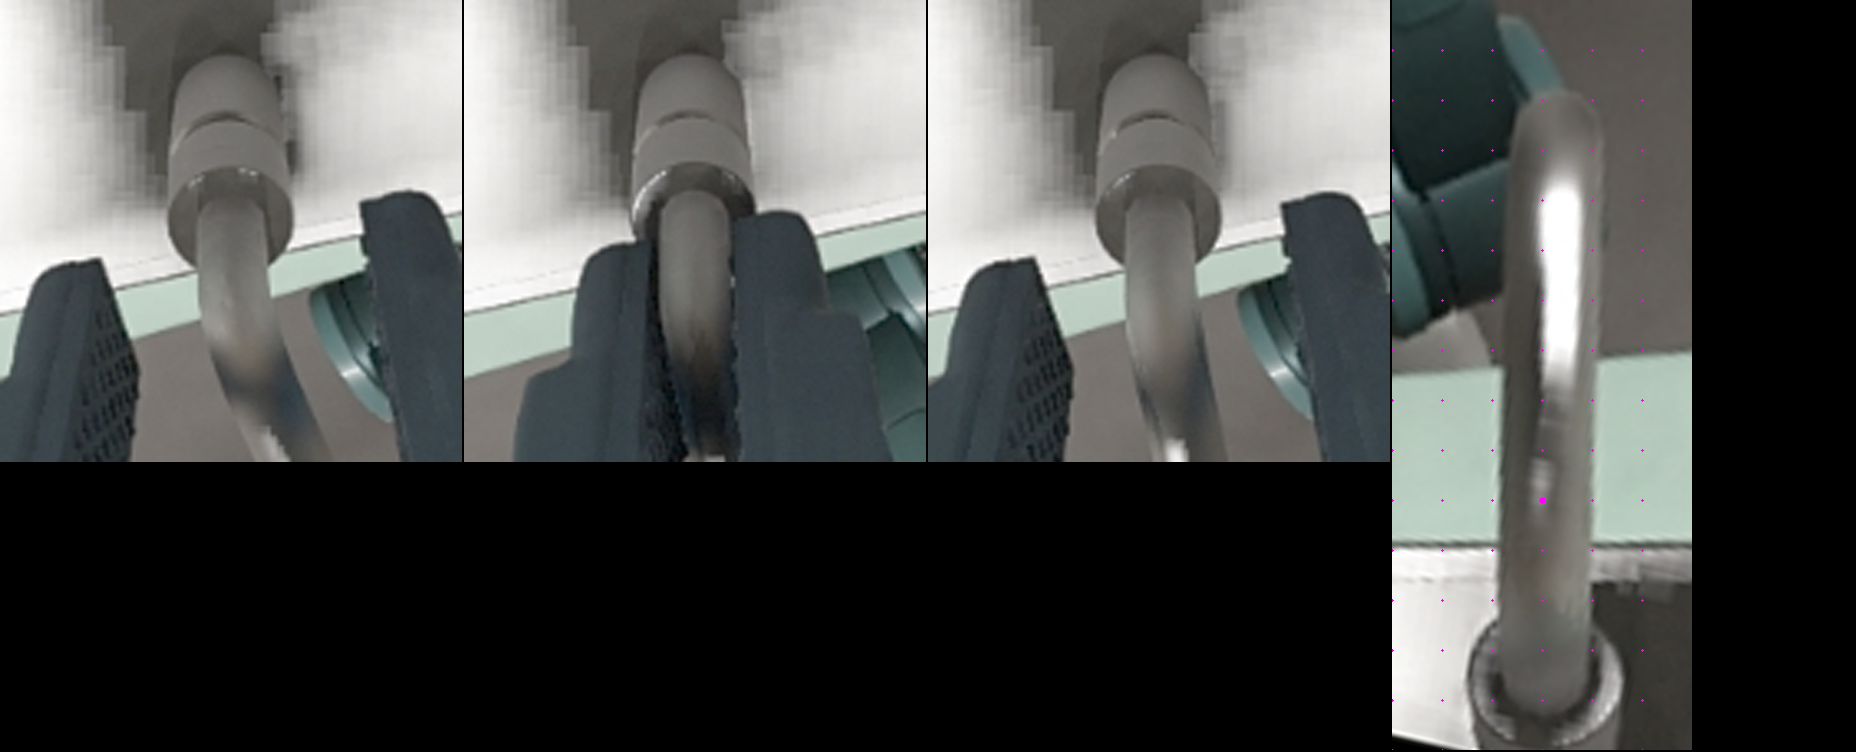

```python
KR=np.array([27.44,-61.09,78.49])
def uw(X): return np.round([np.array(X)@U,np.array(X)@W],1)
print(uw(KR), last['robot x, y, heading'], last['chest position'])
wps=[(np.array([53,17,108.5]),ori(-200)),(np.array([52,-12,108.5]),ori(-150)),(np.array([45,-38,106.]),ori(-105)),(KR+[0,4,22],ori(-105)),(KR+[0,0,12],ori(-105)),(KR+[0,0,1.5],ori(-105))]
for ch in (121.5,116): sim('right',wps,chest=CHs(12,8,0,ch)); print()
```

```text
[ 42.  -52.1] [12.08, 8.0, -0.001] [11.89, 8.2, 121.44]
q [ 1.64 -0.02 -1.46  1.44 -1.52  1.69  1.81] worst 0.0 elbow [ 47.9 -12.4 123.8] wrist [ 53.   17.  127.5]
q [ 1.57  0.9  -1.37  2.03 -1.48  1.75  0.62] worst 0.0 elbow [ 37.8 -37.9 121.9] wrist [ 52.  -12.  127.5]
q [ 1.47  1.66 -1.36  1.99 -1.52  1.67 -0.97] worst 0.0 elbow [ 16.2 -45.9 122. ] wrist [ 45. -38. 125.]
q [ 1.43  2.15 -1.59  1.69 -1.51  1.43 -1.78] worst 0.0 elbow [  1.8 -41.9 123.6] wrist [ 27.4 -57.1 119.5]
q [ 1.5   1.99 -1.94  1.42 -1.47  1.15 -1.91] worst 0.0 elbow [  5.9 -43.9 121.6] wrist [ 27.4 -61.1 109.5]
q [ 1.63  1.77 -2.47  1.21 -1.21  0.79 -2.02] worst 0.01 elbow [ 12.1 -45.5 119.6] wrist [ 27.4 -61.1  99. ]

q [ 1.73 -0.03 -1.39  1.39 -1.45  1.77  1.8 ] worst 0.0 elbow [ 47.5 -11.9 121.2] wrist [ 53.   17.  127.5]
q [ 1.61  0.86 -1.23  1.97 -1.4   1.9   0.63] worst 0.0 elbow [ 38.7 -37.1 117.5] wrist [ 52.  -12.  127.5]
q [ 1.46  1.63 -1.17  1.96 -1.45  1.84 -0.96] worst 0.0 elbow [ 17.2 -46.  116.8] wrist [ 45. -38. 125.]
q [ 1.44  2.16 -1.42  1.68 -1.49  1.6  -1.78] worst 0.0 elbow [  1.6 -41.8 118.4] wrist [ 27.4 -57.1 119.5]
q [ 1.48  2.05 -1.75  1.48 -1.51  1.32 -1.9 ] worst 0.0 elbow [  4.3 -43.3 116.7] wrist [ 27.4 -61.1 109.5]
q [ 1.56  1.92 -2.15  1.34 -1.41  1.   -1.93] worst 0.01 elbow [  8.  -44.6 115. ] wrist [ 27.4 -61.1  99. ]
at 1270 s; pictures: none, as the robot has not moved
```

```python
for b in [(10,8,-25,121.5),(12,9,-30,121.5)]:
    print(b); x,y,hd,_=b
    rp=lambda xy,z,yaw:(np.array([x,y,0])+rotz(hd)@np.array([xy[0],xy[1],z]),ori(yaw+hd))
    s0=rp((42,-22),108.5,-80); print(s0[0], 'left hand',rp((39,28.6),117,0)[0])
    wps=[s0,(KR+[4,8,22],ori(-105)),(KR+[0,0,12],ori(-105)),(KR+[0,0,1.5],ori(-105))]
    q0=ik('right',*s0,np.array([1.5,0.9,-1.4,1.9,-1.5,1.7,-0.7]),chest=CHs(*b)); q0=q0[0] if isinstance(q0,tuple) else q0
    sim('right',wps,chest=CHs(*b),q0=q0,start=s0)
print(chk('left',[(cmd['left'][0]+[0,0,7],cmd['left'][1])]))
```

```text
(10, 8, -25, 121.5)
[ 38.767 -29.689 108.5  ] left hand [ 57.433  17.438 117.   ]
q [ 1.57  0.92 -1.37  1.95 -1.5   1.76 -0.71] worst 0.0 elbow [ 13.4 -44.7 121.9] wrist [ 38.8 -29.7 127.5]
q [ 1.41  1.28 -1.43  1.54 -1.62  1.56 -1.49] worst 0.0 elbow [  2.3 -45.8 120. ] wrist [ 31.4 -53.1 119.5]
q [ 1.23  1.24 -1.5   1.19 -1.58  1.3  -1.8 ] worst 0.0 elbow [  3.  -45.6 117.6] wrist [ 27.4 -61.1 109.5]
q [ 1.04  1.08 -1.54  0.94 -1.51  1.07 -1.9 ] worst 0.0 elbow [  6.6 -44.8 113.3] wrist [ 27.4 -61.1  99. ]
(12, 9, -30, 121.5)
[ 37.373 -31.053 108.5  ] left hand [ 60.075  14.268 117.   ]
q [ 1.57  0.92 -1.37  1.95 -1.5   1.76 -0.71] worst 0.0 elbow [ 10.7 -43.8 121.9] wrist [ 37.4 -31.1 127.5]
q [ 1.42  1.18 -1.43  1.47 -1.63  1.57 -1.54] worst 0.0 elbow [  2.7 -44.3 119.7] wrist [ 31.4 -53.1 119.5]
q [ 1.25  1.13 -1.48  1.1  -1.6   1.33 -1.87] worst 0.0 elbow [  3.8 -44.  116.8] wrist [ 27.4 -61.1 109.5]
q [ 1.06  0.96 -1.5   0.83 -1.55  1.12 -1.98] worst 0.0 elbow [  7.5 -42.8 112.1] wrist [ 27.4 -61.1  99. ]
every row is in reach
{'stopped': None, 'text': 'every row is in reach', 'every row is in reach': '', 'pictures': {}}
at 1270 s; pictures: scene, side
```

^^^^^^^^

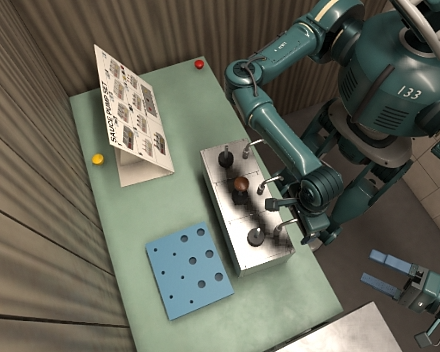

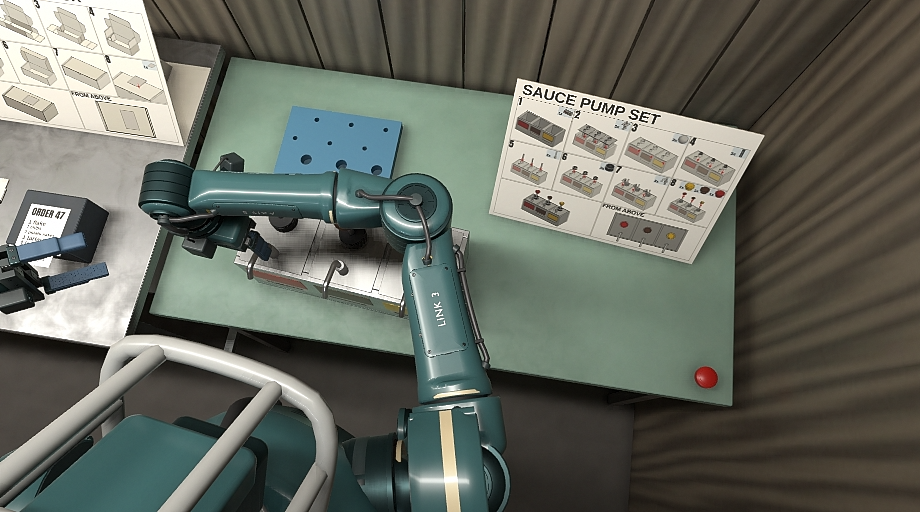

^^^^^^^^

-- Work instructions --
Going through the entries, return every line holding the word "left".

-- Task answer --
    s0=rp((42,-22),108.5,-80); print(s0[0], 'left hand',rp((39,28.6),117,0)[0])
print(chk('left',[(cmd['left'][0]+[0,0,7],cmd['left'][1])]))
[ 38.767 -29.689 108.5  ] left hand [ 57.433  17.438 117.   ]
[ 37.373 -31.053 108.5  ] left hand [ 60.075  14.268 117.   ]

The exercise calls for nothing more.